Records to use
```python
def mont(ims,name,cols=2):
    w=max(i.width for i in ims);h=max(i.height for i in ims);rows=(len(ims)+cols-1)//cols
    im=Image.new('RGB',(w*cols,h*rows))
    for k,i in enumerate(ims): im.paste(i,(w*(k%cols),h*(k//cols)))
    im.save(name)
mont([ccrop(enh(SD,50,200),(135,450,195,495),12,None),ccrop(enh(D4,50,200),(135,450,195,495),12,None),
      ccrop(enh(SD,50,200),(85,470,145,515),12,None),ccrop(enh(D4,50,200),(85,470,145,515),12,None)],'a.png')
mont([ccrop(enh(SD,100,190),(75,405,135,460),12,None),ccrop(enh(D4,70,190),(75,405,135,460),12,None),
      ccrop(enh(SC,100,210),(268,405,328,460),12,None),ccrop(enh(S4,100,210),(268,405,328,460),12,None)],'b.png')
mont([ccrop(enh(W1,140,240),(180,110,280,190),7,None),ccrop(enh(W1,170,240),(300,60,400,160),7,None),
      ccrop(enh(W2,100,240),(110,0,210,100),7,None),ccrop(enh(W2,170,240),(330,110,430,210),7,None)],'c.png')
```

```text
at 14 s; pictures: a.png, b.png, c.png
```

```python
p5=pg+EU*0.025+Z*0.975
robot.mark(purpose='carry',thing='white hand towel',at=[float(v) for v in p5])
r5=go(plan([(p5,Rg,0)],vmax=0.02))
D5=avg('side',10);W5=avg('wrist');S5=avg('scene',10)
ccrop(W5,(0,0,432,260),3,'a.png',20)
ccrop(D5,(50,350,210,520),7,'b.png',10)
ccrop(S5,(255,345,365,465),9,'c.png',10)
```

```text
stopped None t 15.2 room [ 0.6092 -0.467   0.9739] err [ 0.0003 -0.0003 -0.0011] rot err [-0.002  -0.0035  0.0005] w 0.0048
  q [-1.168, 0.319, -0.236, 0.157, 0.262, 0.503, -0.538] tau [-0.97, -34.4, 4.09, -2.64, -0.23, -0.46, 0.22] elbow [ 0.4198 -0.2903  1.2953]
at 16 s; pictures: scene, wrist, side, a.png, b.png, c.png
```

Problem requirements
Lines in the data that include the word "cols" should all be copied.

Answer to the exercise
def mont(ims,name,cols=2):
    w=max(i.width for i in ims);h=max(i.height for i in ims);rows=(len(ims)+cols-1)//cols
    im=Image.new('RGB',(w*cols,h*rows))
    for k,i in enumerate(ims): im.paste(i,(w*(k%cols),h*(k//cols)))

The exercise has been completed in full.